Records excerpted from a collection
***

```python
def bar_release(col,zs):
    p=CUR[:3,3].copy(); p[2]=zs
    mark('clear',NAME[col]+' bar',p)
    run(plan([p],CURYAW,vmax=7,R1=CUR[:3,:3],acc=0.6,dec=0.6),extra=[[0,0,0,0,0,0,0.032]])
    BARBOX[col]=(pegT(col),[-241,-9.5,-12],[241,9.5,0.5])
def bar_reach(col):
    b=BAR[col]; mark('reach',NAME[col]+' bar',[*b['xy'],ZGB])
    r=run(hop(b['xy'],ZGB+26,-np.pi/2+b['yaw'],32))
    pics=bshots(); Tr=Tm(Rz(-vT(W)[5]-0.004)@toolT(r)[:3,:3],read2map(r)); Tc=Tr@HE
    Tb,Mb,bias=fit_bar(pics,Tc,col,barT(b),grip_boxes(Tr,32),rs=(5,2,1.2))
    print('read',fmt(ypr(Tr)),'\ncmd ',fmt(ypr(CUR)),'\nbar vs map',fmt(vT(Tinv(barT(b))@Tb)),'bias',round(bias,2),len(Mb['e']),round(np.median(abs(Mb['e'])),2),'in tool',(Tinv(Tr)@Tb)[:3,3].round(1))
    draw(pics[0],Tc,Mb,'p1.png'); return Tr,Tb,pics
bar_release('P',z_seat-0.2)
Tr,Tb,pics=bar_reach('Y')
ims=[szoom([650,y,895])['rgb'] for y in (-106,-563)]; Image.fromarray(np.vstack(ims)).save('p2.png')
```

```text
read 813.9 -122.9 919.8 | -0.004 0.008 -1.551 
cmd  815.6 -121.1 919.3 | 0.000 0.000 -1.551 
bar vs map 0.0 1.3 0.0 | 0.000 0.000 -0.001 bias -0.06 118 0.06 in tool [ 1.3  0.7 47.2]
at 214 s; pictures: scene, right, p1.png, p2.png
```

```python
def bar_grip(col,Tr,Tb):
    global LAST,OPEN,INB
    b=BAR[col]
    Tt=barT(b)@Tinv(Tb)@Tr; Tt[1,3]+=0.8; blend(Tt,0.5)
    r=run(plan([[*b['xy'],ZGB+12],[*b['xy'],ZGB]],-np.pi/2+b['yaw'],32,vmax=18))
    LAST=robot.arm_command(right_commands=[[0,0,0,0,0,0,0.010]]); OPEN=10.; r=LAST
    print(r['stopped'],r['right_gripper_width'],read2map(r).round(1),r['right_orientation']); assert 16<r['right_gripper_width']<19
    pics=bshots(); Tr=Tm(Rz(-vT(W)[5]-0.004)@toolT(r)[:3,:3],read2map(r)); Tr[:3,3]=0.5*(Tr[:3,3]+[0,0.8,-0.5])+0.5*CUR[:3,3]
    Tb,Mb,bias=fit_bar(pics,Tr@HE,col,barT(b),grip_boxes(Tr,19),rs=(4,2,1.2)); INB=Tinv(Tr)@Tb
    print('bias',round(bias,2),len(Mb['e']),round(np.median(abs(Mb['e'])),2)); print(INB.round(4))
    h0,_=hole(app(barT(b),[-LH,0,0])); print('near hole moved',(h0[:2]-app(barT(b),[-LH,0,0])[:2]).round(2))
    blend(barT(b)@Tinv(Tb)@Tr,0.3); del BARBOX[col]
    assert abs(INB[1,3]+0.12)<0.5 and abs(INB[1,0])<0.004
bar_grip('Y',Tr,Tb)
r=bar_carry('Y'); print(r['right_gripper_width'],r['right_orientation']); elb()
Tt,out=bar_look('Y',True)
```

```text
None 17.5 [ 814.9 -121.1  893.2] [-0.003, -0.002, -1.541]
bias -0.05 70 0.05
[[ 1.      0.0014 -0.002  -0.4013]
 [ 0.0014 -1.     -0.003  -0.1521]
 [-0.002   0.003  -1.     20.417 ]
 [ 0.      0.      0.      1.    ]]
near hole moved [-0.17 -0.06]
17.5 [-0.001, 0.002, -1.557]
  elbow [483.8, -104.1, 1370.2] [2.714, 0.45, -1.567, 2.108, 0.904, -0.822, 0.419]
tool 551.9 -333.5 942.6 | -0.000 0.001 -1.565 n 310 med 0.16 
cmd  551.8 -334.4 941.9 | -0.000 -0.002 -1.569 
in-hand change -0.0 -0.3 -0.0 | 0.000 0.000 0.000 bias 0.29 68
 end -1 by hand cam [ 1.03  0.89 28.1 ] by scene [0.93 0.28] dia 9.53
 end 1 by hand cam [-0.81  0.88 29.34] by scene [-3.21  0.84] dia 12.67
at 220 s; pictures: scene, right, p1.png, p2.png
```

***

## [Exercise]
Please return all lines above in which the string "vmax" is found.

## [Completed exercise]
    run(plan([p],CURYAW,vmax=7,R1=CUR[:3,:3],acc=0.6,dec=0.6),extra=[[0,0,0,0,0,0,0.032]])
    r=run(plan([[*b['xy'],ZGB+12],[*b['xy'],ZGB]],-np.pi/2+b['yaw'],32,vmax=18))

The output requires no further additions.